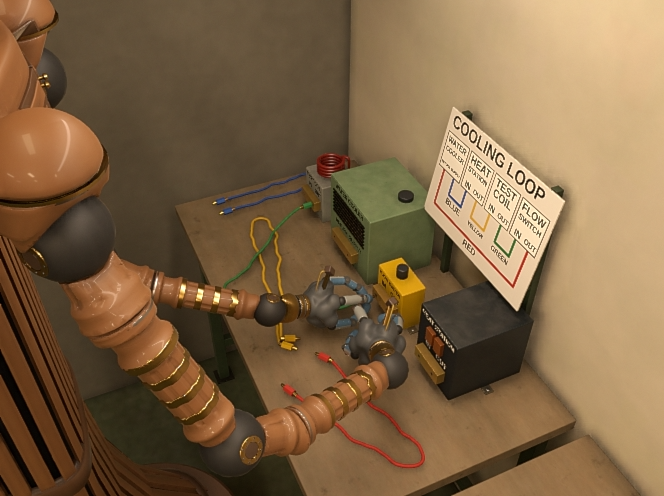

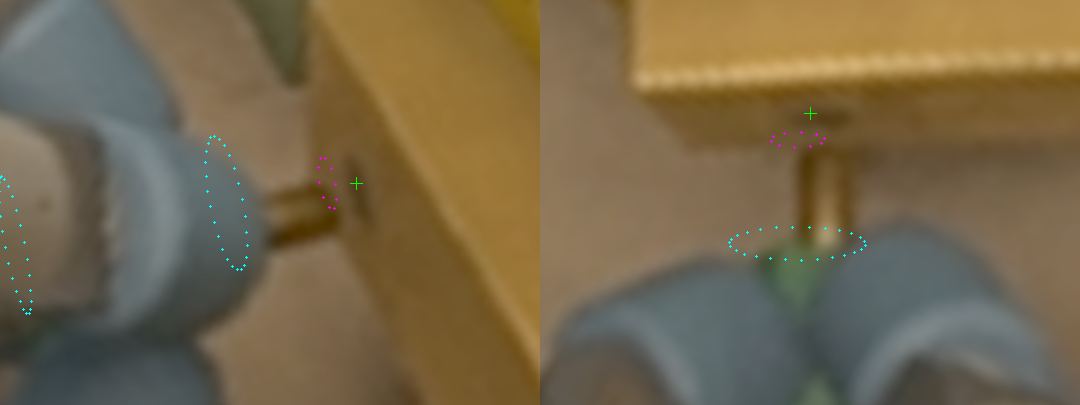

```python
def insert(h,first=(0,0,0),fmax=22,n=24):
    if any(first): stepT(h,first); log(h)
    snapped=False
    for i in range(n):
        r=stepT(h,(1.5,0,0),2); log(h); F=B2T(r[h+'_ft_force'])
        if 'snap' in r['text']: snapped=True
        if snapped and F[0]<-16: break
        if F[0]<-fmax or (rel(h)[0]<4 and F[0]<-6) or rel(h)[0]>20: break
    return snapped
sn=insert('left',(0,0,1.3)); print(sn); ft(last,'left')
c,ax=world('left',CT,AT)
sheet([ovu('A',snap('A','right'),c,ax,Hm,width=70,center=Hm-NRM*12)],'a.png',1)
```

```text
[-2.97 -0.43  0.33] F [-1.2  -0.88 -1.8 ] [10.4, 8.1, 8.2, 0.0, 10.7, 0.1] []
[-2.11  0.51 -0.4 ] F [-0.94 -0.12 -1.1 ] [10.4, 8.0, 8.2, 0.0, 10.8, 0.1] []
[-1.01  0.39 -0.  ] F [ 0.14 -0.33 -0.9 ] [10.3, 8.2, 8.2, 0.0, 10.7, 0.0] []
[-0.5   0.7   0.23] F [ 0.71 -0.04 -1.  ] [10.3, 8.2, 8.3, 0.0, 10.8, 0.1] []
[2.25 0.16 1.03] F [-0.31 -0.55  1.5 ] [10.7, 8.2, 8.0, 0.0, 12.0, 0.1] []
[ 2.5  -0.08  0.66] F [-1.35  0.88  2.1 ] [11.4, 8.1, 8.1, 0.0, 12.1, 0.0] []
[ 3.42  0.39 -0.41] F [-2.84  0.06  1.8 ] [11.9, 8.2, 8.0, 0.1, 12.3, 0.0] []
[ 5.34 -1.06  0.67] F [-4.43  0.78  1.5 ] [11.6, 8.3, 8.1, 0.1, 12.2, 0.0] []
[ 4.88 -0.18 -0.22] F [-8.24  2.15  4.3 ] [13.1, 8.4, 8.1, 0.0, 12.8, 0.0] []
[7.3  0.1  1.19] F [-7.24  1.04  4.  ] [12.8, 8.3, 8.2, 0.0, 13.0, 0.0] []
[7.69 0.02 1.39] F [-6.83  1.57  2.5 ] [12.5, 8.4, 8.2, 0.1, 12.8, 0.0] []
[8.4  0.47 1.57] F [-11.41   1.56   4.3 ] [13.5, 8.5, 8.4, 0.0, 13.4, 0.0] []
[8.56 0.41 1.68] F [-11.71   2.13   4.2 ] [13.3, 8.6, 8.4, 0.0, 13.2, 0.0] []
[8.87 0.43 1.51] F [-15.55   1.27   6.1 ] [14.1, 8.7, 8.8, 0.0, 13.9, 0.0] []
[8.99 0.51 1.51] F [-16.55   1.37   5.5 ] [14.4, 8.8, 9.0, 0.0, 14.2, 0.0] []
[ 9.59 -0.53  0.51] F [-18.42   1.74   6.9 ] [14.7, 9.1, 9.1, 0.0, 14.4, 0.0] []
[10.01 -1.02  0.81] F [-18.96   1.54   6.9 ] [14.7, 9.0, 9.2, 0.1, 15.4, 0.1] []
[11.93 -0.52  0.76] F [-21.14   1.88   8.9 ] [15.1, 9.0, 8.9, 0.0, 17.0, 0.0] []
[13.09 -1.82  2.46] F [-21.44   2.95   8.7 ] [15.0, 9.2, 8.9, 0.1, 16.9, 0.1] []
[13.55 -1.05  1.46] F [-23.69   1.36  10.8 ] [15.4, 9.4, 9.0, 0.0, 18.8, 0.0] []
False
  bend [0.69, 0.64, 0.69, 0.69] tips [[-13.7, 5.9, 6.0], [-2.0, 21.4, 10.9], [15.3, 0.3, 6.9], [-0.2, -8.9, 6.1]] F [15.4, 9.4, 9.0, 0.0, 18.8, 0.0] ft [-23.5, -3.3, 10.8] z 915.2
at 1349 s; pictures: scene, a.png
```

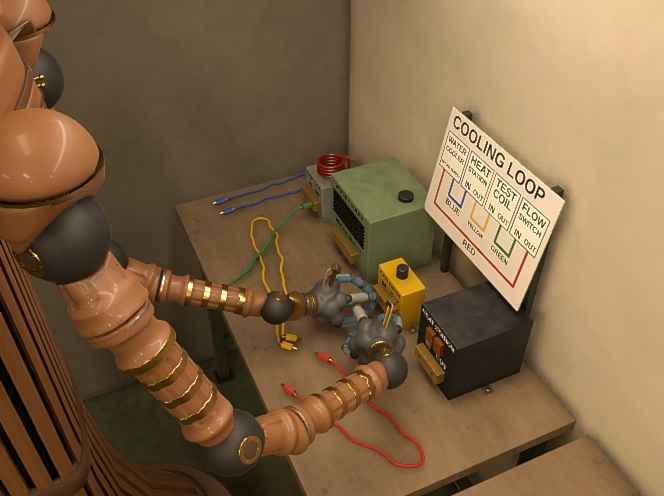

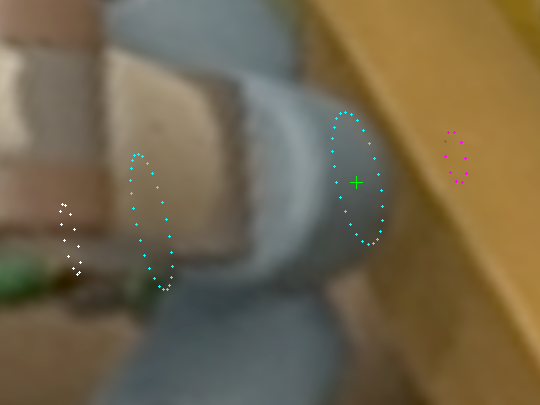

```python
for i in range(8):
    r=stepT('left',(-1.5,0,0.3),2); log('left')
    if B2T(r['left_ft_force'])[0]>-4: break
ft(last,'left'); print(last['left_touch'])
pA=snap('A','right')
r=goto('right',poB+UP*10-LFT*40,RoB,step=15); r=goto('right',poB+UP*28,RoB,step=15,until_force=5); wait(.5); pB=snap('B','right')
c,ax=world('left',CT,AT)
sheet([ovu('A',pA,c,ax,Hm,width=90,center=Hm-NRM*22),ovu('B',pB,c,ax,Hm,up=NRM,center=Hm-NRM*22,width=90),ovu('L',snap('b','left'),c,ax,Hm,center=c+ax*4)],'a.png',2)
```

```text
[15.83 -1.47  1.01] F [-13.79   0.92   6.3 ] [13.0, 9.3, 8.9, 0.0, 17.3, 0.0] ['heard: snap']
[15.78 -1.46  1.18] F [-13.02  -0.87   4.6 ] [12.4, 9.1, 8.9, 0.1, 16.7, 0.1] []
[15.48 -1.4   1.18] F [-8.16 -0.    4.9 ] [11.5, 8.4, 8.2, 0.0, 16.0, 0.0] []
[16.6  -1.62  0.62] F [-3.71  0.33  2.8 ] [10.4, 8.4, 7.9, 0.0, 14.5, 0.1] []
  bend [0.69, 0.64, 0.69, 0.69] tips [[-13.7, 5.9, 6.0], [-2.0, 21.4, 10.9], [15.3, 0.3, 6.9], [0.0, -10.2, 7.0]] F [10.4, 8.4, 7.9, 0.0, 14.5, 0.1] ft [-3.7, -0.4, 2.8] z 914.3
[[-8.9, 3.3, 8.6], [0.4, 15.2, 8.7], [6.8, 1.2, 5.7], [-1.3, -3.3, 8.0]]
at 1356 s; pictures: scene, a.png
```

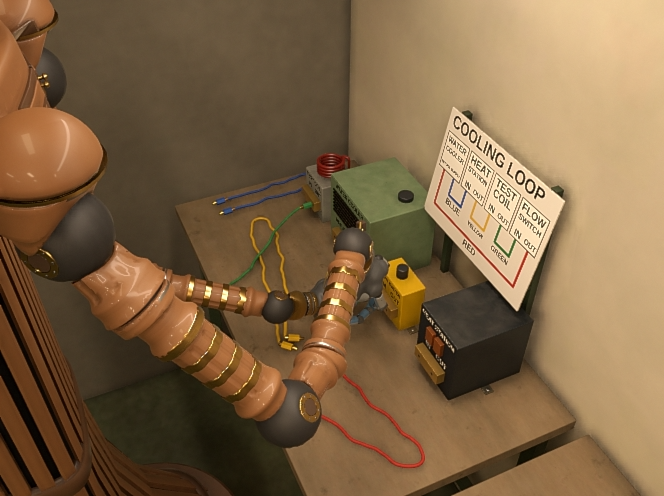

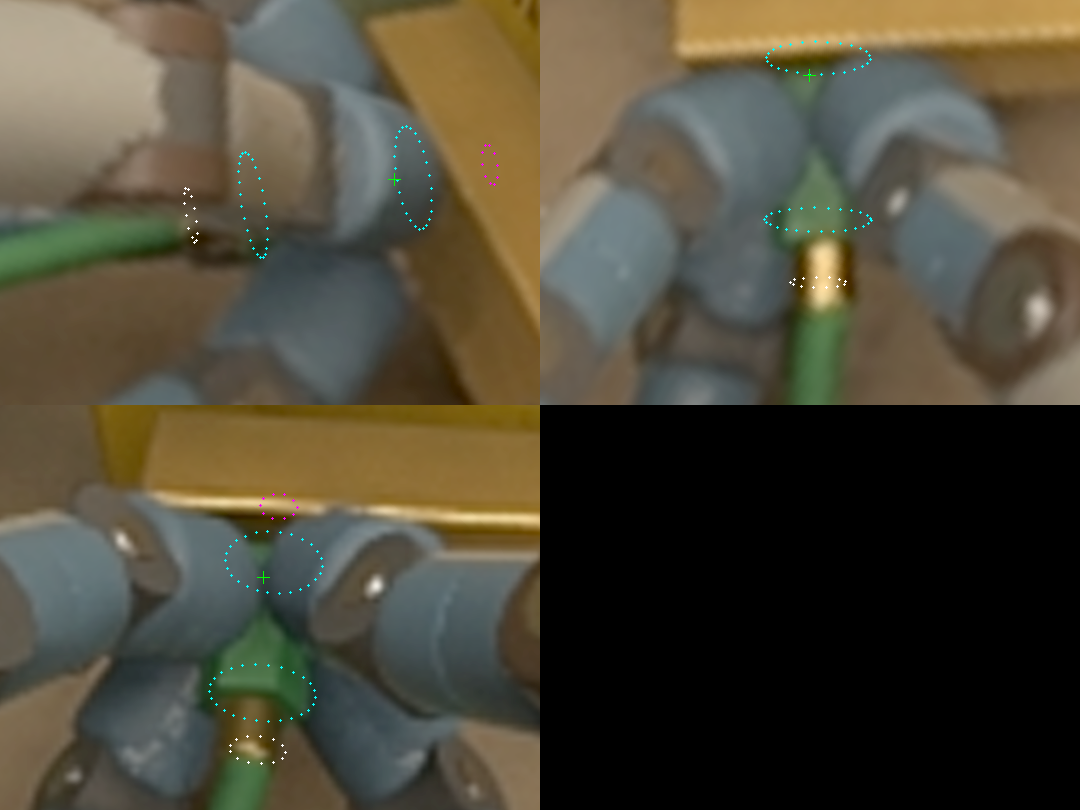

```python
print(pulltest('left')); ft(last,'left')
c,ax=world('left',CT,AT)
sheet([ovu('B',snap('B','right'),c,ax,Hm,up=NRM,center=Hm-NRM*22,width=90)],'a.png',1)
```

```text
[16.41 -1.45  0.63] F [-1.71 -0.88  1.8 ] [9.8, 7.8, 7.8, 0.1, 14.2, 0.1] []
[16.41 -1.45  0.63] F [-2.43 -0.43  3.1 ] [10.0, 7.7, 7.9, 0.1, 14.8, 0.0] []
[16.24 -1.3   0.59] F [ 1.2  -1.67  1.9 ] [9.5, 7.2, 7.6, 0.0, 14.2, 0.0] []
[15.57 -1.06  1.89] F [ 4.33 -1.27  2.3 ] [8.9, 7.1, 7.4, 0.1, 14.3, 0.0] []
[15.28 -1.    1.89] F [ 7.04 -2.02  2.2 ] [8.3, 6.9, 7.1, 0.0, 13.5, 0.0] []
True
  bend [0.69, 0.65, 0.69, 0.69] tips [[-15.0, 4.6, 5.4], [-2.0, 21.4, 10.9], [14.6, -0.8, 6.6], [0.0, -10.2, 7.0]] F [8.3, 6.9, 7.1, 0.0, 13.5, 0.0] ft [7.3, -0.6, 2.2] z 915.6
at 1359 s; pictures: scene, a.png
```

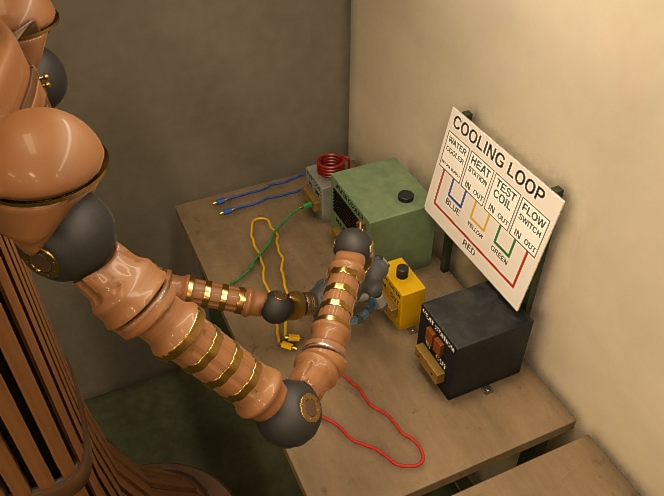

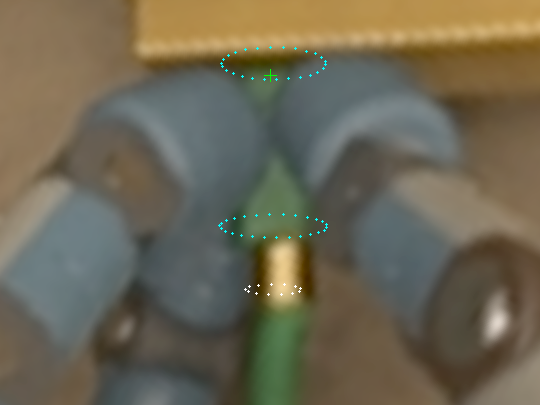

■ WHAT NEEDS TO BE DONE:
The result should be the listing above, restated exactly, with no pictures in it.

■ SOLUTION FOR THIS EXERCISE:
```python
def insert(h,first=(0,0,0),fmax=22,n=24):
    if any(first): stepT(h,first); log(h)
    snapped=False
    for i in range(n):
        r=stepT(h,(1.5,0,0),2); log(h); F=B2T(r[h+'_ft_force'])
        if 'snap' in r['text']: snapped=True
        if snapped and F[0]<-16: break
        if F[0]<-fmax or (rel(h)[0]<4 and F[0]<-6) or rel(h)[0]>20: break
    return snapped
sn=insert('left',(0,0,1.3)); print(sn); ft(last,'left')
c,ax=world('left',CT,AT)
sheet([ovu('A',snap('A','right'),c,ax,Hm,width=70,center=Hm-NRM*12)],'a.png',1)
```

```text
[-2.97 -0.43  0.33] F [-1.2  -0.88 -1.8 ] [10.4, 8.1, 8.2, 0.0, 10.7, 0.1] []
[-2.11  0.51 -0.4 ] F [-0.94 -0.12 -1.1 ] [10.4, 8.0, 8.2, 0.0, 10.8, 0.1] []
[-1.01  0.39 -0.  ] F [ 0.14 -0.33 -0.9 ] [10.3, 8.2, 8.2, 0.0, 10.7, 0.0] []
[-0.5   0.7   0.23] F [ 0.71 -0.04 -1.  ] [10.3, 8.2, 8.3, 0.0, 10.8, 0.1] []
[2.25 0.16 1.03] F [-0.31 -0.55  1.5 ] [10.7, 8.2, 8.0, 0.0, 12.0, 0.1] []
[ 2.5  -0.08  0.66] F [-1.35  0.88  2.1 ] [11.4, 8.1, 8.1, 0.0, 12.1, 0.0] []
[ 3.42  0.39 -0.41] F [-2.84  0.06  1.8 ] [11.9, 8.2, 8.0, 0.1, 12.3, 0.0] []
[ 5.34 -1.06  0.67] F [-4.43  0.78  1.5 ] [11.6, 8.3, 8.1, 0.1, 12.2, 0.0] []
[ 4.88 -0.18 -0.22] F [-8.24  2.15  4.3 ] [13.1, 8.4, 8.1, 0.0, 12.8, 0.0] []
[7.3  0.1  1.19] F [-7.24  1.04  4.  ] [12.8, 8.3, 8.2, 0.0, 13.0, 0.0] []
[7.69 0.02 1.39] F [-6.83  1.57  2.5 ] [12.5, 8.4, 8.2, 0.1, 12.8, 0.0] []
[8.4  0.47 1.57] F [-11.41   1.56   4.3 ] [13.5, 8.5, 8.4, 0.0, 13.4, 0.0] []
[8.56 0.41 1.68] F [-11.71   2.13   4.2 ] [13.3, 8.6, 8.4, 0.0, 13.2, 0.0] []
[8.87 0.43 1.51] F [-15.55   1.27   6.1 ] [14.1, 8.7, 8.8, 0.0, 13.9, 0.0] []
[8.99 0.51 1.51] F [-16.55   1.37   5.5 ] [14.4, 8.8, 9.0, 0.0, 14.2, 0.0] []
[ 9.59 -0.53  0.51] F [-18.42   1.74   6.9 ] [14.7, 9.1, 9.1, 0.0, 14.4, 0.0] []
[10.01 -1.02  0.81] F [-18.96   1.54   6.9 ] [14.7, 9.0, 9.2, 0.1, 15.4, 0.1] []
[11.93 -0.52  0.76] F [-21.14   1.88   8.9 ] [15.1, 9.0, 8.9, 0.0, 17.0, 0.0] []
[13.09 -1.82  2.46] F [-21.44   2.95   8.7 ] [15.0, 9.2, 8.9, 0.1, 16.9, 0.1] []
[13.55 -1.05  1.46] F [-23.69   1.36  10.8 ] [15.4, 9.4, 9.0, 0.0, 18.8, 0.0] []
False
  bend [0.69, 0.64, 0.69, 0.69] tips [[-13.7, 5.9, 6.0], [-2.0, 21.4, 10.9], [15.3, 0.3, 6.9], [-0.2, -8.9, 6.1]] F [15.4, 9.4, 9.0, 0.0, 18.8, 0.0] ft [-23.5, -3.3, 10.8] z 915.2
at 1349 s; pictures: scene, a.png
```



```python
for i in range(8):
    r=stepT('left',(-1.5,0,0.3),2); log('left')
    if B2T(r['left_ft_force'])[0]>-4: break
ft(last,'left'); print(last['left_touch'])
pA=snap('A','right')
r=goto('right',poB+UP*10-LFT*40,RoB,step=15); r=goto('right',poB+UP*28,RoB,step=15,until_force=5); wait(.5); pB=snap('B','right')
c,ax=world('left',CT,AT)
sheet([ovu('A',pA,c,ax,Hm,width=90,center=Hm-NRM*22),ovu('B',pB,c,ax,Hm,up=NRM,center=Hm-NRM*22,width=90),ovu('L',snap('b','left'),c,ax,Hm,center=c+ax*4)],'a.png',2)
```

```text
[15.83 -1.47  1.01] F [-13.79   0.92   6.3 ] [13.0, 9.3, 8.9, 0.0, 17.3, 0.0] ['heard: snap']
[15.78 -1.46  1.18] F [-13.02  -0.87   4.6 ] [12.4, 9.1, 8.9, 0.1, 16.7, 0.1] []
[15.48 -1.4   1.18] F [-8.16 -0.    4.9 ] [11.5, 8.4, 8.2, 0.0, 16.0, 0.0] []
[16.6  -1.62  0.62] F [-3.71  0.33  2.8 ] [10.4, 8.4, 7.9, 0.0, 14.5, 0.1] []
  bend [0.69, 0.64, 0.69, 0.69] tips [[-13.7, 5.9, 6.0], [-2.0, 21.4, 10.9], [15.3, 0.3, 6.9], [0.0, -10.2, 7.0]] F [10.4, 8.4, 7.9, 0.0, 14.5, 0.1] ft [-3.7, -0.4, 2.8] z 914.3
[[-8.9, 3.3, 8.6], [0.4, 15.2, 8.7], [6.8, 1.2, 5.7], [-1.3, -3.3, 8.0]]
at 1356 s; pictures: scene, a.png
```



```python
print(pulltest('left')); ft(last,'left')
c,ax=world('left',CT,AT)
sheet([ovu('B',snap('B','right'),c,ax,Hm,up=NRM,center=Hm-NRM*22,width=90)],'a.png',1)
```

```text
[16.41 -1.45  0.63] F [-1.71 -0.88  1.8 ] [9.8, 7.8, 7.8, 0.1, 14.2, 0.1] []
[16.41 -1.45  0.63] F [-2.43 -0.43  3.1 ] [10.0, 7.7, 7.9, 0.1, 14.8, 0.0] []
[16.24 -1.3   0.59] F [ 1.2  -1.67  1.9 ] [9.5, 7.2, 7.6, 0.0, 14.2, 0.0] []
[15.57 -1.06  1.89] F [ 4.33 -1.27  2.3 ] [8.9, 7.1, 7.4, 0.1, 14.3, 0.0] []
[15.28 -1.    1.89] F [ 7.04 -2.02  2.2 ] [8.3, 6.9, 7.1, 0.0, 13.5, 0.0] []
True
  bend [0.69, 0.65, 0.69, 0.69] tips [[-15.0, 4.6, 5.4], [-2.0, 21.4, 10.9], [14.6, -0.8, 6.6], [0.0, -10.2, 7.0]] F [8.3, 6.9, 7.1, 0.0, 13.5, 0.0] ft [7.3, -0.6, 2.2] z 915.6
at 1359 s; pictures: scene, a.png
```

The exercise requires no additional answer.